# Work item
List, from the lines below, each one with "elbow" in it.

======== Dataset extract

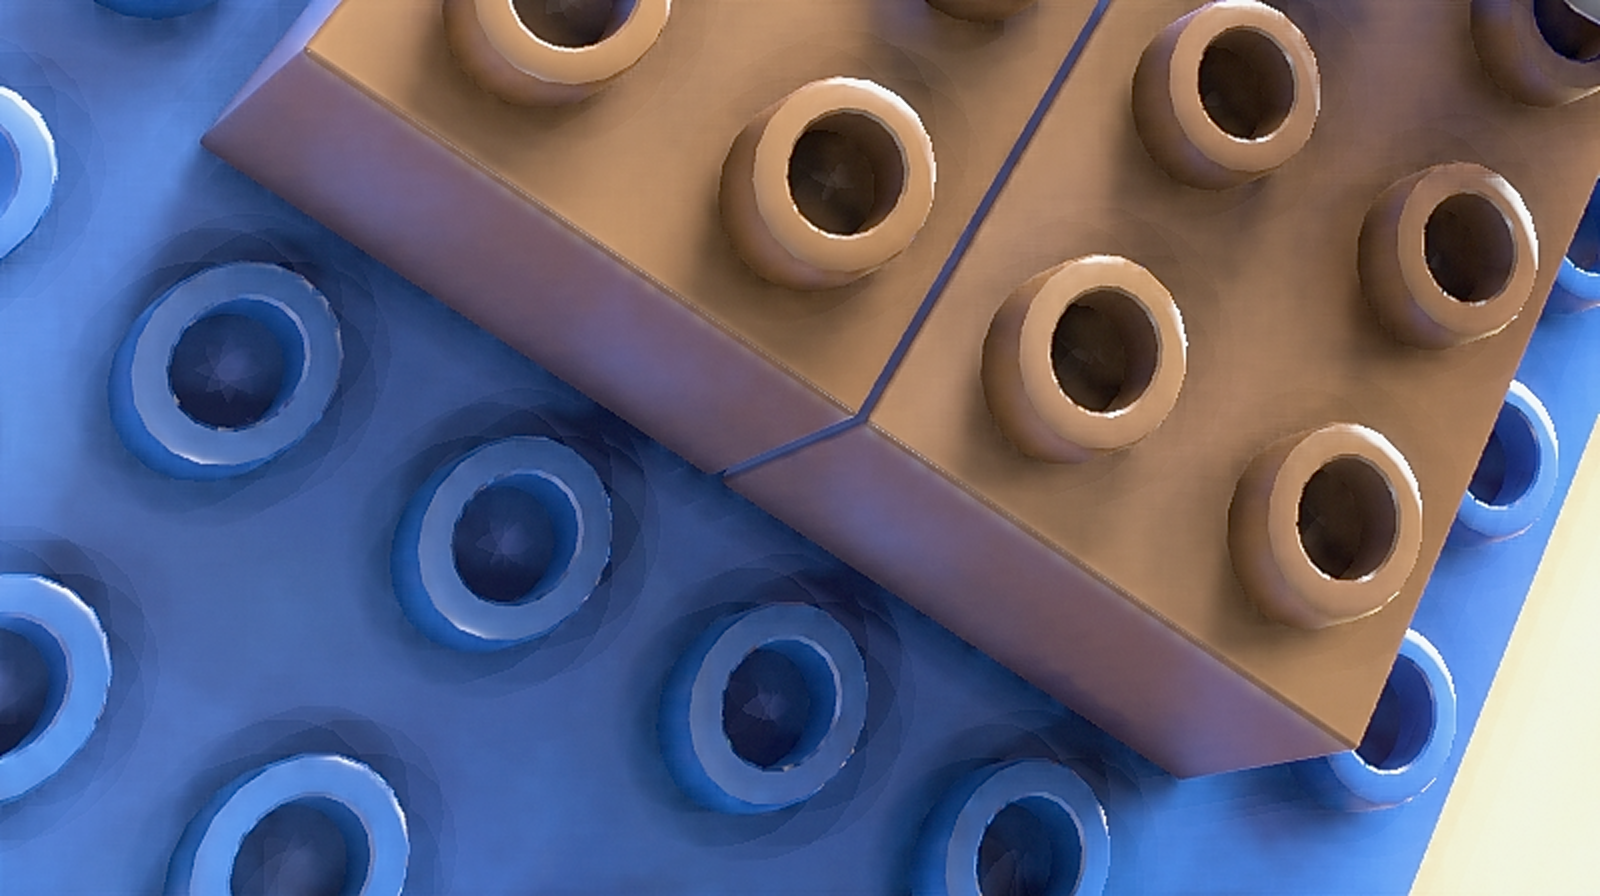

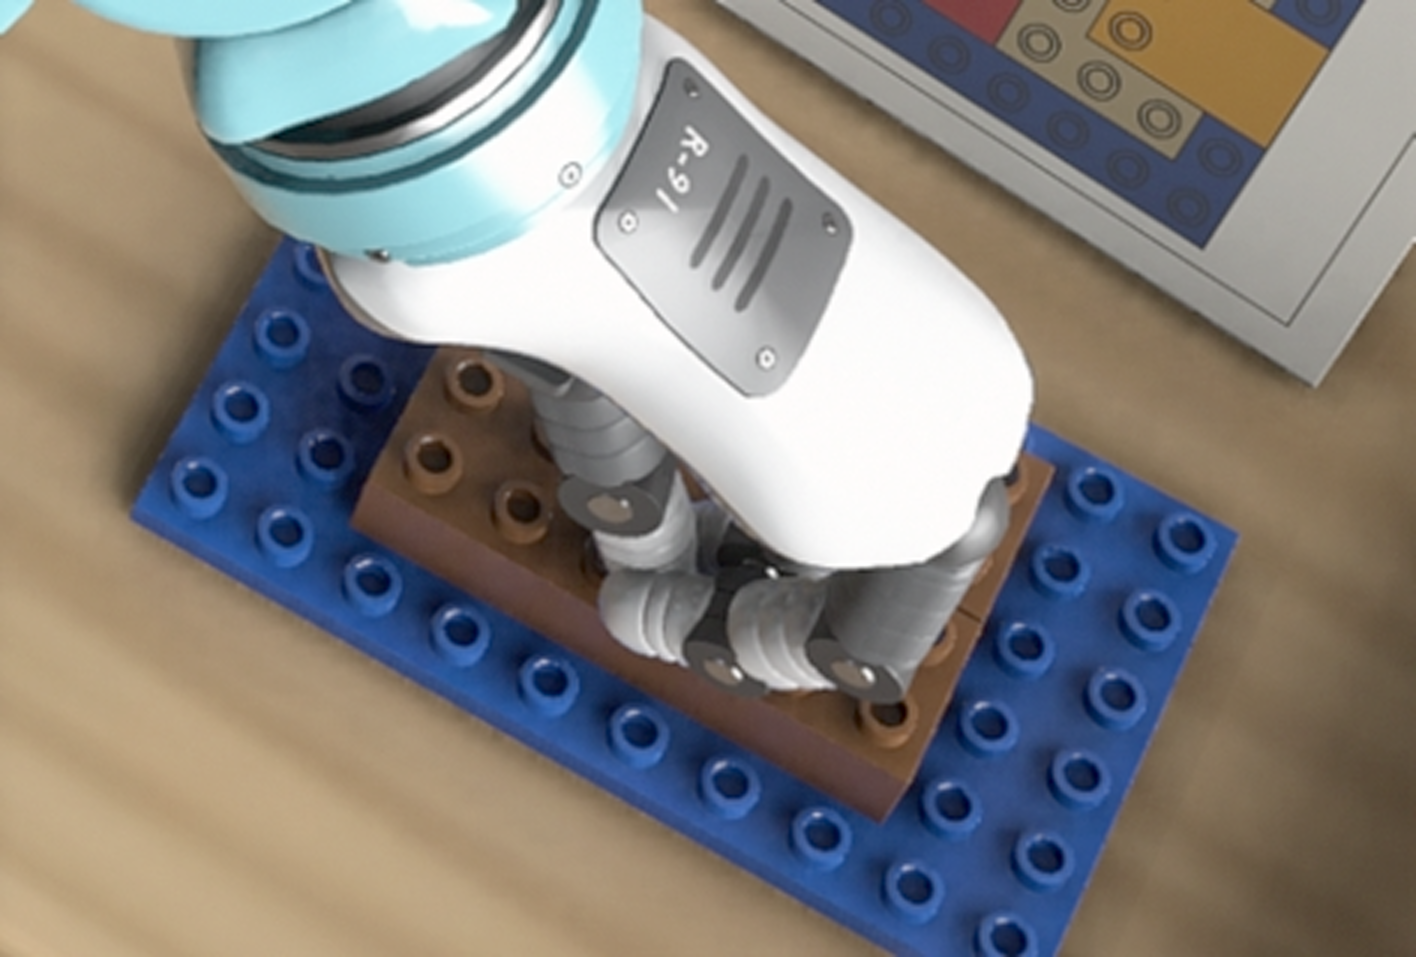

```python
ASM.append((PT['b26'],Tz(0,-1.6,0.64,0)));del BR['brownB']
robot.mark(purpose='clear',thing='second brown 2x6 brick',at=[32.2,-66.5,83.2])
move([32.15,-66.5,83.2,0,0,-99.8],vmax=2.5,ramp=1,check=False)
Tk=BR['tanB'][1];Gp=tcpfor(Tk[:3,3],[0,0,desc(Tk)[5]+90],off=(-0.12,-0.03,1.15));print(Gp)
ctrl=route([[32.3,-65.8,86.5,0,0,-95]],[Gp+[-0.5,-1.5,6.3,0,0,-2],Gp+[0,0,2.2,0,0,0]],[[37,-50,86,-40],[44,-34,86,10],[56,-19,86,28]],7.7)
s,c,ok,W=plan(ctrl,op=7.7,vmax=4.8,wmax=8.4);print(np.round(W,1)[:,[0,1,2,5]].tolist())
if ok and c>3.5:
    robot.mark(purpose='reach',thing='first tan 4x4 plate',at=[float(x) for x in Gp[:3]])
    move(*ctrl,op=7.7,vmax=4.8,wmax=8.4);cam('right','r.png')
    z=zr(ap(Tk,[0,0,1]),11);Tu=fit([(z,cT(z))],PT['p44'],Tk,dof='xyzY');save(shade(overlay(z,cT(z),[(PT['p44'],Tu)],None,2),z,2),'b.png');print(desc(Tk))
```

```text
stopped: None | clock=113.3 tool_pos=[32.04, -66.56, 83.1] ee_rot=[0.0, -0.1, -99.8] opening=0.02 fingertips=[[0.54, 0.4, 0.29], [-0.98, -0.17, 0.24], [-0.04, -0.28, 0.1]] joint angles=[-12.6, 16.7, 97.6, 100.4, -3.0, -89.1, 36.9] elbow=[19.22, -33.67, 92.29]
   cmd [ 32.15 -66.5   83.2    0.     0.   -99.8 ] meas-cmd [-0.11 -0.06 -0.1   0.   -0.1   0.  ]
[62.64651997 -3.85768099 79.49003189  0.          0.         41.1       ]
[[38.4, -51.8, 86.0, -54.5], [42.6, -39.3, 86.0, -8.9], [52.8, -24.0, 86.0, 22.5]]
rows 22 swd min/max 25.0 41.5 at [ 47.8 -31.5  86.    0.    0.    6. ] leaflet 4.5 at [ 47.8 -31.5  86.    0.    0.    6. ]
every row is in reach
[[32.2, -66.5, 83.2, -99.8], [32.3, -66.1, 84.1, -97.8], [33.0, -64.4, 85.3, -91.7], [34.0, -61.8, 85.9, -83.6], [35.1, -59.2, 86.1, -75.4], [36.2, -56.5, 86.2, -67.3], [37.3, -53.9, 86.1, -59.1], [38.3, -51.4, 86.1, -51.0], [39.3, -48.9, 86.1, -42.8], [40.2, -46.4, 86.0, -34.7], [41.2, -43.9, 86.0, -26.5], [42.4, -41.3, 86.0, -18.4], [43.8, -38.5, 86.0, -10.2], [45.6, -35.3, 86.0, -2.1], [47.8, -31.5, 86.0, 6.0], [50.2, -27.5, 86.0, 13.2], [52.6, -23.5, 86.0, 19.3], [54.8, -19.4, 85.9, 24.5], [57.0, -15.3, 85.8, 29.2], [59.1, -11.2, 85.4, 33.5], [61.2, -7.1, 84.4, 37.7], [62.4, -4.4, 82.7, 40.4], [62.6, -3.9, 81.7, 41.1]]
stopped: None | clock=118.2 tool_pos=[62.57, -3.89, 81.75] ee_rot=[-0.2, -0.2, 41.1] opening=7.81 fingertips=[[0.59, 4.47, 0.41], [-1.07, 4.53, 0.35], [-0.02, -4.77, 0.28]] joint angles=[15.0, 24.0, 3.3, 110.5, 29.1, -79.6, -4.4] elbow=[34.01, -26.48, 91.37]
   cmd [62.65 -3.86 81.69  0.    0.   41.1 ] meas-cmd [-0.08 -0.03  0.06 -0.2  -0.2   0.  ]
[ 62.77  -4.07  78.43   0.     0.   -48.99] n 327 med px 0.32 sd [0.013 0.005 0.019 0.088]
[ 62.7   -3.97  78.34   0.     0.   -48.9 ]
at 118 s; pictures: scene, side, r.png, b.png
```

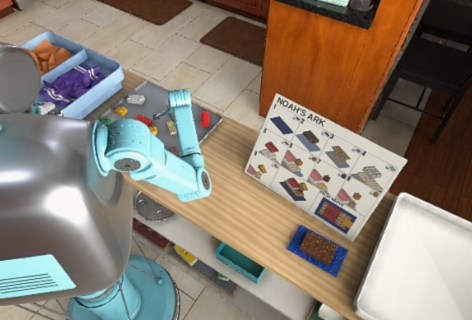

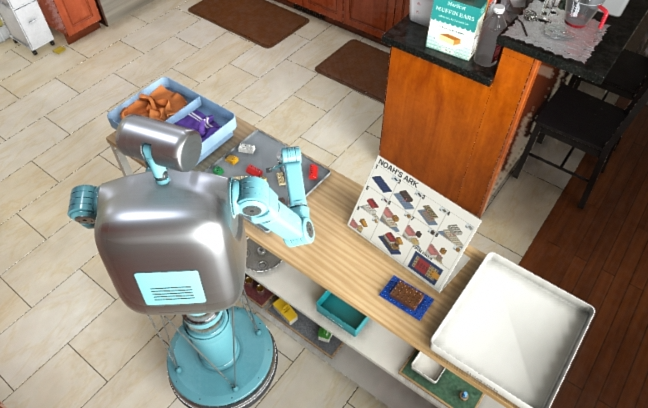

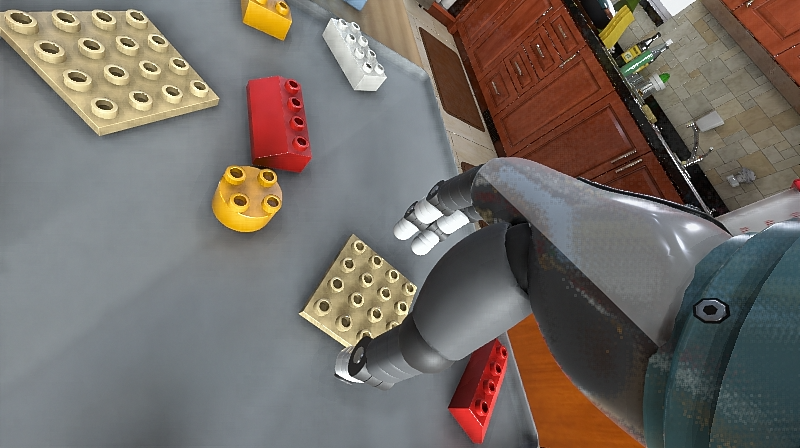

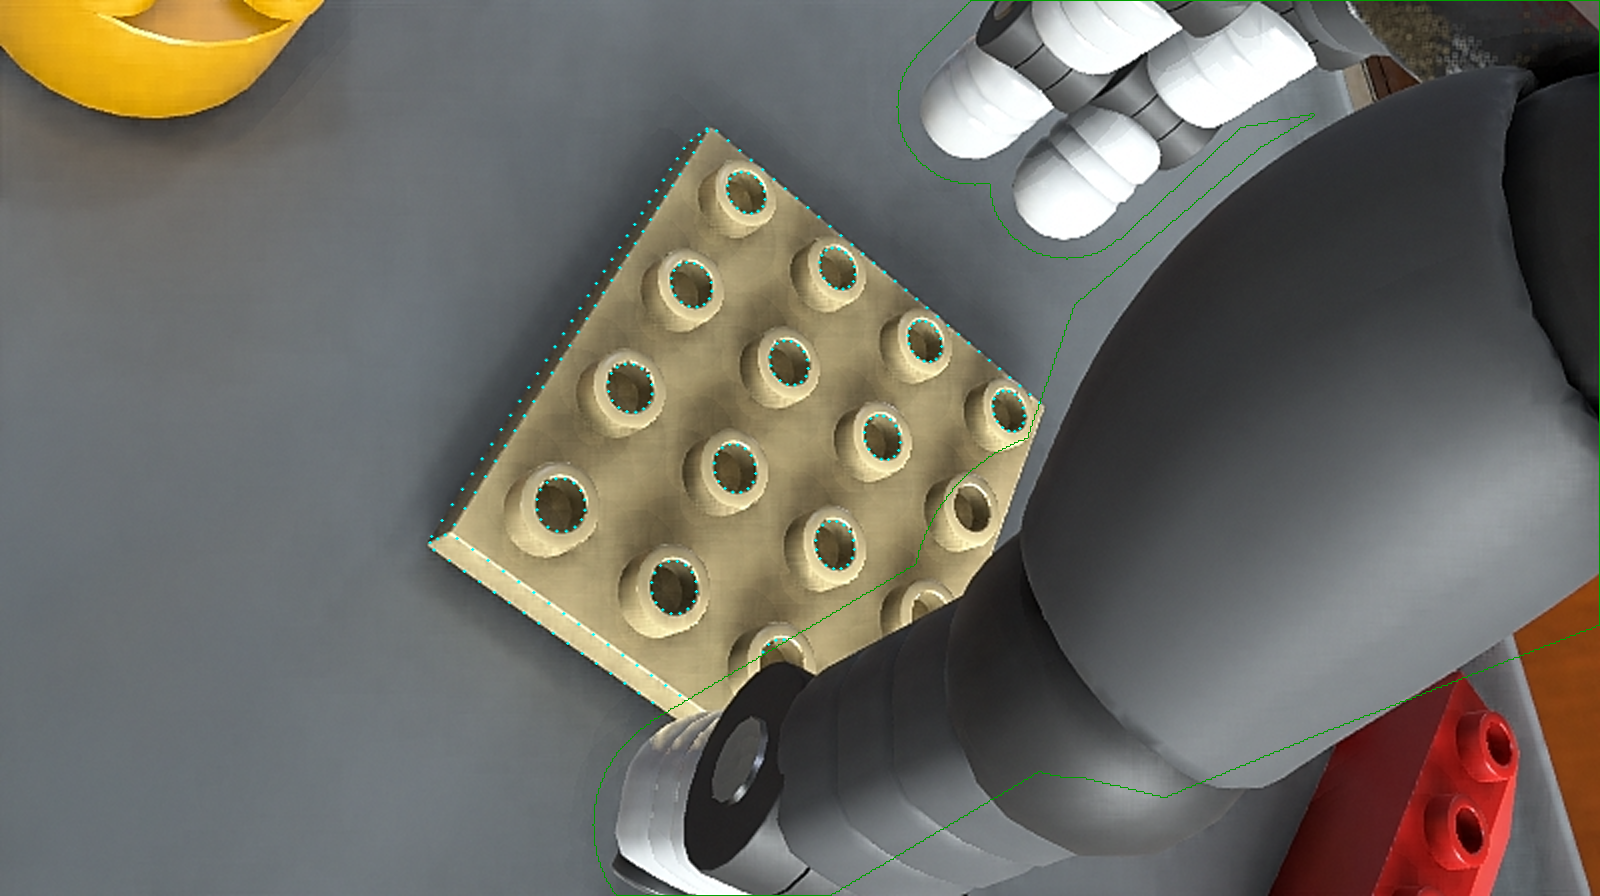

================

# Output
stopped: None | clock=113.3 tool_pos=[32.04, -66.56, 83.1] ee_rot=[0.0, -0.1, -99.8] opening=0.02 fingertips=[[0.54, 0.4, 0.29], [-0.98, -0.17, 0.24], [-0.04, -0.28, 0.1]] joint angles=[-12.6, 16.7, 97.6, 100.4, -3.0, -89.1, 36.9] elbow=[19.22, -33.67, 92.29]
stopped: None | clock=118.2 tool_pos=[62.57, -3.89, 81.75] ee_rot=[-0.2, -0.2, 41.1] opening=7.81 fingertips=[[0.59, 4.47, 0.41], [-1.07, 4.53, 0.35], [-0.02, -4.77, 0.28]] joint angles=[15.0, 24.0, 3.3, 110.5, 29.1, -79.6, -4.4] elbow=[34.01, -26.48, 91.37]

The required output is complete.